从上面的对比来看，关闭AQ之后，码率增加了4.5%，并且编码的帧率也增加了6.3%。从数据来看，关闭AQ之后，各个帧的类型的AvgQP都增加了，其中B帧的编码比特增加较为明显。这里猜测是因为B帧的帧间编码比较复杂，利用帧内的信息进行了AQ的调整，使得编码qp更加合理，这样编码的比特数更小

3.小结

本节讨论了x264当中宏块级别的两个工具Mbtree和AQ，其中Mbtree基于帧间，利用前后帧当中mb互相参考的重要程度来调控mb级别的qp，AQ基于帧内，利用当前帧的mb（或当前帧所有mb）的复杂度信息来调控mb级别的qp。

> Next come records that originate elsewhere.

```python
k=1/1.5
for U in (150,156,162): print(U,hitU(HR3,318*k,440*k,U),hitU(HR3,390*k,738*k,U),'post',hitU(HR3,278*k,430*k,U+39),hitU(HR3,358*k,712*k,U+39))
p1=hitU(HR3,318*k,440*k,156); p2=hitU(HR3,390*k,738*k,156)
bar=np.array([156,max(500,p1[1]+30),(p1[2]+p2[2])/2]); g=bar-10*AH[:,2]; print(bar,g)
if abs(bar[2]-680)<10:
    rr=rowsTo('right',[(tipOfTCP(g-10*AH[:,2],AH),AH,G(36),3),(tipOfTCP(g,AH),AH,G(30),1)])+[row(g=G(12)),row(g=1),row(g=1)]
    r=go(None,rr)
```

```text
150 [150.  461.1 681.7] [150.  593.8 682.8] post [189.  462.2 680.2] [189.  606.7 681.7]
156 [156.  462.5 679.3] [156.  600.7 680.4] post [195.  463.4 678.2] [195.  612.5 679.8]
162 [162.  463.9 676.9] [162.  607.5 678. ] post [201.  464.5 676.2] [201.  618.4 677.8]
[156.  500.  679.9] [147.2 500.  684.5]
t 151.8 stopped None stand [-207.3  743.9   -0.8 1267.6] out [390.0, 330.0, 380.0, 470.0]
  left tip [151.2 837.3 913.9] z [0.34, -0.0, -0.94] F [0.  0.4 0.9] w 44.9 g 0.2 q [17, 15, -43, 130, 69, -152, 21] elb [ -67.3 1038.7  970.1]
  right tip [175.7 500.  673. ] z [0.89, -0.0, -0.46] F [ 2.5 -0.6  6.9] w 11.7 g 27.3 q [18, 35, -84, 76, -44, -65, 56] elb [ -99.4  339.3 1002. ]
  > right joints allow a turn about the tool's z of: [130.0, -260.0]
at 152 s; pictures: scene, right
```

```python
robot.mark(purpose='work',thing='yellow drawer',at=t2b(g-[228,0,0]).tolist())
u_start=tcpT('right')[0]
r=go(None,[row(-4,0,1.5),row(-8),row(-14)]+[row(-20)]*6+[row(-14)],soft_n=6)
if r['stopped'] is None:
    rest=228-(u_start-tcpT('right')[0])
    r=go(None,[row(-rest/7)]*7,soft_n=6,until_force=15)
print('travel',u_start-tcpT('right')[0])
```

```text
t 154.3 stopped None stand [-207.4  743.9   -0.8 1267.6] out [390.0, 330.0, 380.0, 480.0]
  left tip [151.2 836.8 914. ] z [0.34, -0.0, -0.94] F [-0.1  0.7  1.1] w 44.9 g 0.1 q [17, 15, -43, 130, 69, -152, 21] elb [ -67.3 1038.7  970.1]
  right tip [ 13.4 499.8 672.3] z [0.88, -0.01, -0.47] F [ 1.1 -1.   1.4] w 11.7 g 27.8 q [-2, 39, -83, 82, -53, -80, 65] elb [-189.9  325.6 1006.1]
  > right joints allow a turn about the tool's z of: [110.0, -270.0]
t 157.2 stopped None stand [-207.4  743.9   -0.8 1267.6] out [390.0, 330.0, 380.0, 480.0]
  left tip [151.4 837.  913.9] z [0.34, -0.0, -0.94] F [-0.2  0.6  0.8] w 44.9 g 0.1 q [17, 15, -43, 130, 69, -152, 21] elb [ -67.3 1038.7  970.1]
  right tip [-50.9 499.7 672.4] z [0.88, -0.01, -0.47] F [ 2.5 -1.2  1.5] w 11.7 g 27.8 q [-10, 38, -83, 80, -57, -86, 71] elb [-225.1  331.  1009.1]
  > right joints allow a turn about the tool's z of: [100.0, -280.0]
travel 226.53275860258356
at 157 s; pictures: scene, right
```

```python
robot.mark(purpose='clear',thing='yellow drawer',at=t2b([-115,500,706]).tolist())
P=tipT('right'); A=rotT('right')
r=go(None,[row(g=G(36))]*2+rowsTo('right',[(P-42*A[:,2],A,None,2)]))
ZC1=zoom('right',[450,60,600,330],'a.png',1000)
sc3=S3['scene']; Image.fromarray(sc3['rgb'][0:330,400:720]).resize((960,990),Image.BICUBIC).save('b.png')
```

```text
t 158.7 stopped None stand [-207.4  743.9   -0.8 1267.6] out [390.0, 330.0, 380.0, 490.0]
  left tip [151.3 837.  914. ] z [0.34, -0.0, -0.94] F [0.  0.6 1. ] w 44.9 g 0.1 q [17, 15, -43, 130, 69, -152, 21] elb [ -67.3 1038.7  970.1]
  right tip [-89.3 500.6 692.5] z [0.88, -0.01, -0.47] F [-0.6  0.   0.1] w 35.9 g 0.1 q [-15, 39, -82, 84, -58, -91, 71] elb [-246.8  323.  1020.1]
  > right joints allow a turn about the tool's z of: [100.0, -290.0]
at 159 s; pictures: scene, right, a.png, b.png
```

两者的差异是应用在帧内和帧间两个模块之中，关联是Mbtree依赖于AQ，即要使用Mbtree时必须开启AQ，如没有开启AQ，则会强制打开

值得思考的问题是：
（1）这里只考虑了mb级别的码控，没有考虑帧级别的，帧级别的码控是如何处理的？
（2）Mbtree使用了lookahead，这个lookahead实现的细节是怎样的？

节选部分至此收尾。